Turning my head, I looked toward where Wolf lounged on the floor. I hadn’t even realized she was here, but somehow in that moment I knew she was and that if I turned my head, she would be there. Life was getting weirder. My guardian perked up her ears and lifted her head. The slash of white down her chest where Samir had wounded her showed starkly against her pitch-black fur.
“That is why I came to you,” Tess said. “You got away. You hurt him, hurt him so badly that even after decades it has not healed but remains puckered and red, as though freshly closed.”
“I can’t remember what I did,” I said, which was partially true. He’d nearly killed me, and Wolf had dragged me away. I took a deep breath and got to the topic I was dreading. It had to be talked about, or I could never even start to trust her. “Do you have anything to do with what is going on? You show up in town, terrible things start happening in the woods. I don’t believe in coincidence, Tess. I can’t afford to.”
“Not directly,” she said. “I think I know who might, though. I think it is partly my fault. I’m so sorry.” She shivered and I realized I’d left her half uncovered.
“Samir followed you here?” I asked, helping her pull the quilt back up to her chin.
“No, not him, I don’t think.
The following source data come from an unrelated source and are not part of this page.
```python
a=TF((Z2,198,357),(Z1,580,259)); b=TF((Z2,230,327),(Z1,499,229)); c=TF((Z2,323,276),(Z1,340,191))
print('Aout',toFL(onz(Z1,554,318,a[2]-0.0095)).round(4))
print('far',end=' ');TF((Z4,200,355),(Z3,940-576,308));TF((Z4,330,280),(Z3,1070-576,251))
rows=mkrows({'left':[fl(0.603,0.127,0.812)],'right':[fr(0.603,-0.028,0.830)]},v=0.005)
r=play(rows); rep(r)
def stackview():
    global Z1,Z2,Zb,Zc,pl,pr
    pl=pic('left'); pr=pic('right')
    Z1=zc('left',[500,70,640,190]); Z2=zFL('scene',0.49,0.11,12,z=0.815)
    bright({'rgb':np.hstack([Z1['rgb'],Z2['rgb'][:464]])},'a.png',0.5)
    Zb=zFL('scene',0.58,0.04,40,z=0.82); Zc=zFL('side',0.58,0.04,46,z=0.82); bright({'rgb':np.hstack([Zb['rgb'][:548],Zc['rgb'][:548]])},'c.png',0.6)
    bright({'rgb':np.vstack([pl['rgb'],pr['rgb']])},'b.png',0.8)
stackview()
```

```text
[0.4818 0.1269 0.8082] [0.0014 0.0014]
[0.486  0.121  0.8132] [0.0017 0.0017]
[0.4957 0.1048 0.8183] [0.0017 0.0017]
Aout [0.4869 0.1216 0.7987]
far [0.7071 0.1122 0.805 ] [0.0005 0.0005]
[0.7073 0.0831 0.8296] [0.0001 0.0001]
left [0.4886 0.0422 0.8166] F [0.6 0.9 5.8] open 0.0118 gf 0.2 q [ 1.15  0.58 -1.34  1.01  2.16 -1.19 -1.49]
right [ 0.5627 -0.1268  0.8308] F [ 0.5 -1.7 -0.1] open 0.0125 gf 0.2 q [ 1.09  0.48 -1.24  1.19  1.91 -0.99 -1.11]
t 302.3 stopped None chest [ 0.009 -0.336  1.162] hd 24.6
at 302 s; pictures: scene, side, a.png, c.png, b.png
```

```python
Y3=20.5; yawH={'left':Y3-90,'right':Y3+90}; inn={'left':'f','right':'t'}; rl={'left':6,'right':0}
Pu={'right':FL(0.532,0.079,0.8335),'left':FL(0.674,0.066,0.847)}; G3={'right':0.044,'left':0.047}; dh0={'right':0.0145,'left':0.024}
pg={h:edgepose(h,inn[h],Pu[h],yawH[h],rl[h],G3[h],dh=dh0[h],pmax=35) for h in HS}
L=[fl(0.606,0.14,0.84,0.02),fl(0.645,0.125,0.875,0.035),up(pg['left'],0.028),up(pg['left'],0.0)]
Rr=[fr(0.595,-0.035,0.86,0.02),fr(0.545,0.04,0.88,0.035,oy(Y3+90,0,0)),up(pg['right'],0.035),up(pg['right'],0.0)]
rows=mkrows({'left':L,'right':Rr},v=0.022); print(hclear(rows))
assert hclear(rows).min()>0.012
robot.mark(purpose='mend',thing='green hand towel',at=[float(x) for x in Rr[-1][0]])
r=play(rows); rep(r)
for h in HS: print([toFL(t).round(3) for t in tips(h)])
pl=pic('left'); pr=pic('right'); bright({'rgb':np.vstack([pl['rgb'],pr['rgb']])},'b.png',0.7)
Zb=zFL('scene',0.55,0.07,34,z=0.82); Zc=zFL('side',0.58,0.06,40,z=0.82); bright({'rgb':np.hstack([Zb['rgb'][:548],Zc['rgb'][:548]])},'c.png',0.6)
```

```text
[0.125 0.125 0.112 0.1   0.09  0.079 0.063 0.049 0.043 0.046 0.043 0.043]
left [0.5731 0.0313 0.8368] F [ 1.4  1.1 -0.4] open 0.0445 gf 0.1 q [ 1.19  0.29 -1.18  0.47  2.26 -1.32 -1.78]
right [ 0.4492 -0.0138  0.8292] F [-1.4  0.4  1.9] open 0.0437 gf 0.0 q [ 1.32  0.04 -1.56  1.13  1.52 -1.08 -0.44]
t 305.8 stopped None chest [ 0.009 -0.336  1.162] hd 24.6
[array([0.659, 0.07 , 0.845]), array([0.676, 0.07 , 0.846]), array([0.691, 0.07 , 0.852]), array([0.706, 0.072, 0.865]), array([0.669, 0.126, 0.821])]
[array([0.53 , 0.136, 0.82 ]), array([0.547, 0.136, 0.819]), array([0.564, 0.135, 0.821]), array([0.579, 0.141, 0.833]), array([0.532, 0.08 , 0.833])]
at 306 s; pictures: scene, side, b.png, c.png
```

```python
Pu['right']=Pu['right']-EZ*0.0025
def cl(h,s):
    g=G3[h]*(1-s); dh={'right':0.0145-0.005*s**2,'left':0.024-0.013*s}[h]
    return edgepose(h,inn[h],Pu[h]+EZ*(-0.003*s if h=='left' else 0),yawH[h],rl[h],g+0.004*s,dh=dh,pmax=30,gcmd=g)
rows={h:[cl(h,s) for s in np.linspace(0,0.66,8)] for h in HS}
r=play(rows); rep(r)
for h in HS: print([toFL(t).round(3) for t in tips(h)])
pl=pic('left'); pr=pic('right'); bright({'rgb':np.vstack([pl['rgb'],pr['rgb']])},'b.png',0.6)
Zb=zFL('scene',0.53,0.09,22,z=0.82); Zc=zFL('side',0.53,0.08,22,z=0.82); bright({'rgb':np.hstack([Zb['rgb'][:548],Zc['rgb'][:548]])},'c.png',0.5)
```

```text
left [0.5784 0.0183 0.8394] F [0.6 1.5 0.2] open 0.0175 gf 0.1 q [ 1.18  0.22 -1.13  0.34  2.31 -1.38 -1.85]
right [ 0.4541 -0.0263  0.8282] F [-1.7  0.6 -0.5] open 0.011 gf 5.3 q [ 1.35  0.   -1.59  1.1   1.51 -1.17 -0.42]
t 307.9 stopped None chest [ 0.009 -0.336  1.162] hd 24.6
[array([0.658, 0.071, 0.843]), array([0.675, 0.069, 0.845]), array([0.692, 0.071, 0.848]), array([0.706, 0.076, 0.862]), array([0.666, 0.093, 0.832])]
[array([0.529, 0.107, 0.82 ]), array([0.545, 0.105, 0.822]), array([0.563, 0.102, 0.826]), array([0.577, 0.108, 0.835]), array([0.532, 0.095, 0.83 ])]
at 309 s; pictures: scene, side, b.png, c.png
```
Clyde, his other apprentice
.”
“There’s two of you?” Samir apparently had been busy.
She nodded. “Clyde has been with him for a while. He’s awful. All of Samir’s cruelty, none of his reserve or finesse. I would have killed him years ago if I could, but the idea of eating his heart makes me sick.”
“You ever eaten someone’s heart?” I asked. She seemed to know what it entailed, at least, which made me think she had.
“Only once,” she said, her eyes leaving mine and staring off into the middle distance that was memory.
She did not elaborate, and I found myself unwilling to ask more. I knew firsthand what a weirdly intimate experience it was, having done it twice now. And I understood what she meant about not wanting to repeat it with someone she loathed. The first heart I had taken had been of a serial-killing warlock and his evil, sickening memories still gave me nightmares sometimes.
I asked her questions about Clyde and the picture she painted was a bad one. His specialty was in raising spirits, warping them and infusing them with his own cruel and twisted desires. It made me think of Not Afraid and Tess confirmed that as far as she knew, Clyde had been involved in that, though mostly she thought it was Samir’s doing. She claimed she hadn’t been, that Samir didn’t seem to include or trust her as much as he did Clyde. Apparently she was pretending to be very young and inexperienced in the hopes that Samir would continue to believe her not worth harvesting yet. She was tiring quickly, I saw, and I decided the rest of my million questions could wait.
“One last thing, just in case,” I said. “What does Clyde look like? What does his magic smell like?”
“Smell like?” she asked, her face a picture next to the word confusion in the dictionary.
“Magic has a smell, a feel, a taste. I don’t know how to describe it,” I said, waving my hands in the air. “Your’s is cool, crisp, like a frosty morning.”
She blinked up at me and her tongue flicked over her lips. “I cannot smell or taste someone else’s magic,” she said. “I can see the effects, see the obvious things like you throwing fire. I have never heard of anyone who can sense another without taking their power first.”